Дома ждали меня с выпивкой Юрка и Санька. Юрка был на пожаре, Санька пришел, посмотрел – и пошел себе дальше.
– Да хоть бы она сгорела вся, мне пофую, – с беспечной злостью сказал Саня. – Я как шел мимо, так и почапал до дому. Кто-то проморгал, а я туши.
– Ну а у меня бы загорелось, у Иваныча или еще у кого, хоть бы и незнакомого?
– Тут другое дело, – сказал Саня уверенно, – тут совсем другое дело.
Юрка сказал:
– И чего рыбкооп чесался? Сказали бы парням: ящик коньяку! – в три секунды потушили бы.
– И пускай бы сгорела, – сказал Саня. – Нечего клопа давить.
– Скажи, за что эти пожарники гроши получают? – сказал Юрка. – Прошлый год горела больница, Иваныч как упирался, пока роба на нем колом не встала. Фули, зима, колотун был страшенный.
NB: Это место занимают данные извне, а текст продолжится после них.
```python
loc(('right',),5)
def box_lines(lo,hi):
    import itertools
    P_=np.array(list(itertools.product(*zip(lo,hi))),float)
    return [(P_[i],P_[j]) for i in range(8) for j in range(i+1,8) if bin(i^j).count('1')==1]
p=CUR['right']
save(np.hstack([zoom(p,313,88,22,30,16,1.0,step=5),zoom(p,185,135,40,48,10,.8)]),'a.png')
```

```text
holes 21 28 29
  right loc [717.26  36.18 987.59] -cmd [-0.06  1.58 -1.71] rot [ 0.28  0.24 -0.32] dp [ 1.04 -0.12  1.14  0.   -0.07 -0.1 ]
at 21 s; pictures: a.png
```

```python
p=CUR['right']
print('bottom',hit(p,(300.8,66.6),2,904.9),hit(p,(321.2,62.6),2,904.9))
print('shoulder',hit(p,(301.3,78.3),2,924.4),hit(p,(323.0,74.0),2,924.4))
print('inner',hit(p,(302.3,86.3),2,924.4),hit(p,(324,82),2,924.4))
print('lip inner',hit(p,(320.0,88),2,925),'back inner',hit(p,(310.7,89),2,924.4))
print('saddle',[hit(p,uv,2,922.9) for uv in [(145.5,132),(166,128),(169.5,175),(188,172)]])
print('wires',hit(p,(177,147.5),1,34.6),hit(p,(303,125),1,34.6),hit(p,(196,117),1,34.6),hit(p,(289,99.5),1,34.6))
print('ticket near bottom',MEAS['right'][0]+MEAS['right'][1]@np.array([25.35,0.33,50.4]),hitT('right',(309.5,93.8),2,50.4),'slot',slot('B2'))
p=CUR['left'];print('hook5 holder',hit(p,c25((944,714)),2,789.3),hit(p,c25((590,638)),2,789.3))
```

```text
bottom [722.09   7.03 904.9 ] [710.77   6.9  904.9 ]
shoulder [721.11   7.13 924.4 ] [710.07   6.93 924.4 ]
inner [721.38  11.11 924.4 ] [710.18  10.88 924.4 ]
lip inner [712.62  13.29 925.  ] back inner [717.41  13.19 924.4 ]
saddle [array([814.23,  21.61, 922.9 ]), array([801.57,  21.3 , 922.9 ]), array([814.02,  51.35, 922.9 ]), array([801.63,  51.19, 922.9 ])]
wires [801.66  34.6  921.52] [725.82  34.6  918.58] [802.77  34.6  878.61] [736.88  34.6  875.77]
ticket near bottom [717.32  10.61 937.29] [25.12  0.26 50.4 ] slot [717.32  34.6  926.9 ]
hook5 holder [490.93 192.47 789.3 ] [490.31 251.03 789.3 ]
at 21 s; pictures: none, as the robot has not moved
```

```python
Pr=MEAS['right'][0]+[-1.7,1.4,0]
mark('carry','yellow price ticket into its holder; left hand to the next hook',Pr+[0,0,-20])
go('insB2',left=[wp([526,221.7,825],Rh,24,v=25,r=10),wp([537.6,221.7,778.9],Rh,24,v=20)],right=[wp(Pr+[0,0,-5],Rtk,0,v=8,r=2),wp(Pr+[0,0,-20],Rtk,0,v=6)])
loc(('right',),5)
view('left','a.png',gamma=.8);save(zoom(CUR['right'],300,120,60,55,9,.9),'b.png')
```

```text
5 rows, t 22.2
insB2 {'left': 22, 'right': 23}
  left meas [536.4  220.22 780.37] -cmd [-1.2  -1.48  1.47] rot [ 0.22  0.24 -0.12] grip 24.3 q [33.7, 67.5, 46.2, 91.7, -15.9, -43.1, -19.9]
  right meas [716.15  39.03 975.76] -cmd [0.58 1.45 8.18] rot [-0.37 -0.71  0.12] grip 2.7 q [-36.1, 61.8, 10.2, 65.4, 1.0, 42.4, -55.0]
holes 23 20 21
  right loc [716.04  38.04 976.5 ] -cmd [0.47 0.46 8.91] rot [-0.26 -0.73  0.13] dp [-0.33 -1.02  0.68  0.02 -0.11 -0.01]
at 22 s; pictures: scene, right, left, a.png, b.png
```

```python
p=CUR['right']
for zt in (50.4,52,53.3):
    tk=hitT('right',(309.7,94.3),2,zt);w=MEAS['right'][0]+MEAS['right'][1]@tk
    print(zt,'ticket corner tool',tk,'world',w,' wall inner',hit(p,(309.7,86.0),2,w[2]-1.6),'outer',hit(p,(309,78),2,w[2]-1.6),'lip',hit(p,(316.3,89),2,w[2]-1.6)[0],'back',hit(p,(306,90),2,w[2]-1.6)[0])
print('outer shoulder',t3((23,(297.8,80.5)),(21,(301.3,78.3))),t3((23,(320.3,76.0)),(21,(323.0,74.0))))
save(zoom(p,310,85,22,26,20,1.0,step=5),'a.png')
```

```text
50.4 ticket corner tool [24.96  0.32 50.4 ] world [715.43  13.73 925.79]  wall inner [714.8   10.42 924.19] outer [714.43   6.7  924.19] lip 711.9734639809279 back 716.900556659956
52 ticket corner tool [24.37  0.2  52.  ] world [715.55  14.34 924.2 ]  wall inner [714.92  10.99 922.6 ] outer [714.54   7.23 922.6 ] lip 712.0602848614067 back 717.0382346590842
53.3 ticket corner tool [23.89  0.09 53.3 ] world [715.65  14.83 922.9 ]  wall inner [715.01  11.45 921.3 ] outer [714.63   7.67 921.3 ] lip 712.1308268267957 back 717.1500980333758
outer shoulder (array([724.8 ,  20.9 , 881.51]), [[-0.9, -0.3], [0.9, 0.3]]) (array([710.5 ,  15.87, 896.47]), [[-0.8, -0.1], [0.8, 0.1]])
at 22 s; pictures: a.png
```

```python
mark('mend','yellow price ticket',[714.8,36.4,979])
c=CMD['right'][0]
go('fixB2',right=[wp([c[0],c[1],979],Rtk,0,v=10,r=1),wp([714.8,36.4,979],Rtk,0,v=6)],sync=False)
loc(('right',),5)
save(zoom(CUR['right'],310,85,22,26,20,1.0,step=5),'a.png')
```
А премию – пожарникам. За что? Пожарка как приехала, так и заело у них. Она всегда, как приедет, так и заест. Пока насос заработает, уже или сгорит все, или потушат. Вот сегодня: если б не Иван-рыбонасосник, хрен бы она заработала.
– Вот Долгов молоток! – сказал я. – Стояли-стояли, травили-травили, и никто ни с места. А он как раскричался – все забегали как миленькие.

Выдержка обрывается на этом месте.